So if you're on a cruise ship, high as fuck, with a Hulk smash boner, maybe have a pair of goggles around your neck so you'll be able to see underwater if you fall in. And maybe have a fanny pack with a waterproof satellite phone, a flare gun, a bottle of water, and a snack. Because you're going to get the munchies. While you're waiting for the Coast Guard to come down and pick you up with one of those baskets they lower down out of the door of the helicopter. And probably after all the mind-altering underwater dolphin sex.

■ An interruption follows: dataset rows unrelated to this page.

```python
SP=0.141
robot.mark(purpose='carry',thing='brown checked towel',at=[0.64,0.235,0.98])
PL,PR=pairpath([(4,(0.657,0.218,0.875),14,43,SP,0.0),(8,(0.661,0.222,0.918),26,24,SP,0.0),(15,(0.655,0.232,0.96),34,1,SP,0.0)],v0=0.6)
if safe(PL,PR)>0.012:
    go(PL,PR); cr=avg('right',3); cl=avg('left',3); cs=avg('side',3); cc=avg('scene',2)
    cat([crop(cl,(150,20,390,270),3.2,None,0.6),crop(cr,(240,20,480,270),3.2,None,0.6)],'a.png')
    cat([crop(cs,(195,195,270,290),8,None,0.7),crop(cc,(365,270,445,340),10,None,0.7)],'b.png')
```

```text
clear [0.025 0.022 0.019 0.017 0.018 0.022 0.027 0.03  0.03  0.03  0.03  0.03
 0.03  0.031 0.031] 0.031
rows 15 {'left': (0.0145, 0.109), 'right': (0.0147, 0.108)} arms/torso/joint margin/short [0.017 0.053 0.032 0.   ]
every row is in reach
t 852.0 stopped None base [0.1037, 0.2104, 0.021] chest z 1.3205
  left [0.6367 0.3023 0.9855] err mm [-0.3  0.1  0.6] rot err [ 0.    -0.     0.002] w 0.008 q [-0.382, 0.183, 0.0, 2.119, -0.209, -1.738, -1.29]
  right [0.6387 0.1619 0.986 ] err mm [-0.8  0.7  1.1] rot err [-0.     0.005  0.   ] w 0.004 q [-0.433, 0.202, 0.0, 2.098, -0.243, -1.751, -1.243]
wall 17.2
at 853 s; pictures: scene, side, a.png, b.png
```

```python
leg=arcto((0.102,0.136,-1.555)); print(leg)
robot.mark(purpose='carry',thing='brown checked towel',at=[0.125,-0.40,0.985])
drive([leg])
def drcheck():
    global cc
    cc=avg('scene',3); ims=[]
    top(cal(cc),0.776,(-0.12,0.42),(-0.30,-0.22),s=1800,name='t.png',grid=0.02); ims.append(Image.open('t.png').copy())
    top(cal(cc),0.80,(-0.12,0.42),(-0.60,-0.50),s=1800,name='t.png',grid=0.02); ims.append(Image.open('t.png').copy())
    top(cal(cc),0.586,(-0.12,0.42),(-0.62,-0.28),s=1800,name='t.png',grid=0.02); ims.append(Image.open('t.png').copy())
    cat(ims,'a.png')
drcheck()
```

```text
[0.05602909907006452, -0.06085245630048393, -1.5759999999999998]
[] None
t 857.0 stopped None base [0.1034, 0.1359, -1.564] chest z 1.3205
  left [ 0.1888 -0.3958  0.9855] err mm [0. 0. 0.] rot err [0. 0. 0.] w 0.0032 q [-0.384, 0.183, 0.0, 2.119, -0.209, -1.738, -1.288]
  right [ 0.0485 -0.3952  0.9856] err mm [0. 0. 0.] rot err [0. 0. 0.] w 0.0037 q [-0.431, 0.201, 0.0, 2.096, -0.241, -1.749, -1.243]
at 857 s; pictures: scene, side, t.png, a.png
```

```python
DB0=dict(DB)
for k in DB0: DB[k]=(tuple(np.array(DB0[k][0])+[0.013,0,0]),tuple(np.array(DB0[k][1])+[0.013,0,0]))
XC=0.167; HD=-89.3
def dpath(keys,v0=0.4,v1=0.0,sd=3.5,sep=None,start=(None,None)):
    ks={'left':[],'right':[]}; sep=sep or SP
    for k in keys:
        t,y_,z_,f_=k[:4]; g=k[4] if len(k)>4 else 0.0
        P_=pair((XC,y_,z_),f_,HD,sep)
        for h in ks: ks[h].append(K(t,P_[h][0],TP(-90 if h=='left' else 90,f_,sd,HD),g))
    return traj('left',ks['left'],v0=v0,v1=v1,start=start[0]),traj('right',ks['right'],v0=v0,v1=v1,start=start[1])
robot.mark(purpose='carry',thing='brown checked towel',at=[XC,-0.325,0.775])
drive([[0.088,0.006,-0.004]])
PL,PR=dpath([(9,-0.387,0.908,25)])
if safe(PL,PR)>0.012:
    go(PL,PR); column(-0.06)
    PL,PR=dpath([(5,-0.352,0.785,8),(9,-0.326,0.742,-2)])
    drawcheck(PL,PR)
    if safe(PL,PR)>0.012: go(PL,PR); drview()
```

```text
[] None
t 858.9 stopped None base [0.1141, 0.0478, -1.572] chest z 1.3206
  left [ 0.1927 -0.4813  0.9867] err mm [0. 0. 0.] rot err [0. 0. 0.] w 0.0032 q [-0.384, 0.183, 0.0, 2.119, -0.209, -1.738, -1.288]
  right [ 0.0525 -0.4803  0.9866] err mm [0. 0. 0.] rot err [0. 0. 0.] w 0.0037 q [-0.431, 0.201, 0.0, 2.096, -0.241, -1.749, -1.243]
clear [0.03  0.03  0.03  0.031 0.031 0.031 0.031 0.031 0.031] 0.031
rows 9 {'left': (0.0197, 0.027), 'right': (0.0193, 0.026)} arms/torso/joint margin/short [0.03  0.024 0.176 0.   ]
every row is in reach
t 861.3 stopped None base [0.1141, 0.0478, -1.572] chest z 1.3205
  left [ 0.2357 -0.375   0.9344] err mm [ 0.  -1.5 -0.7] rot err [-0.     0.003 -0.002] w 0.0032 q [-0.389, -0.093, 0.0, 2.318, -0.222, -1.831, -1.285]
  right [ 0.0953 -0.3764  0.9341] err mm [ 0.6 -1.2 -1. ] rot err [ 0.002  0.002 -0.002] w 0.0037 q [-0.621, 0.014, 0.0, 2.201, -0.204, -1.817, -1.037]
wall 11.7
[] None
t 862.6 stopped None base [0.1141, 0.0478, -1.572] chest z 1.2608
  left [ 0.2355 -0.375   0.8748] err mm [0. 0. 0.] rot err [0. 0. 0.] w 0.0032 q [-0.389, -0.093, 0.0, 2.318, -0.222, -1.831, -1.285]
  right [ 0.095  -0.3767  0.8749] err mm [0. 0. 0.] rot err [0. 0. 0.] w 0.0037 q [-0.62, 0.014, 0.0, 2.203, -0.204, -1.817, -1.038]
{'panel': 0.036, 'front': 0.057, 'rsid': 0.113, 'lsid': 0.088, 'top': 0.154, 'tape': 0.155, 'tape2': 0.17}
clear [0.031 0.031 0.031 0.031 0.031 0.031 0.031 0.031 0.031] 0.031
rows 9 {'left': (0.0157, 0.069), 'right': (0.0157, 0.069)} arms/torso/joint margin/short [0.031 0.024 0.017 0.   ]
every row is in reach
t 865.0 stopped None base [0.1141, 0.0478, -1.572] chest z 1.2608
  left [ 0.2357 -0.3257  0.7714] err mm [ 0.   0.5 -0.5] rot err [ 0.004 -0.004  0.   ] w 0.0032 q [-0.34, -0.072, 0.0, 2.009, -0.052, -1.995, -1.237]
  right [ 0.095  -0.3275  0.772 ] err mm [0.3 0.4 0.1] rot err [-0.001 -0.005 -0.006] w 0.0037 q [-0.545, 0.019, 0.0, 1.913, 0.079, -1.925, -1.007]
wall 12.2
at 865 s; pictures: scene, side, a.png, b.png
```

Getting nailed by a dolphin gives a whole new meaning to the term Power Bottom. All the other bottoms are like, Oh, yeah, I bottom; you've never had any like this before. And then you take out your phone and show them the footage of you and the dolphin...and they're like, Okay, you win.
Because you haven't lived until you've squeezed off a dolphin while holding your breath as he drives you 50 feet under.
Remember to do the Valsalva Maneuver, by the way. That's not a sex thing. It's where you pinch your nose and blow out gently or swallow several times to get your ears to equalize, because as you go down under the water, the pressure increases and it makes your ears hurt. So you do the Valsalva Maneuver to alleviate it. They teach it to you when you get SCUBA certified.
Think there'd be any foreplay?
Do dolphins like foreplay?
We know they're intelligent and that they like to play with their food before they kill it and eat it.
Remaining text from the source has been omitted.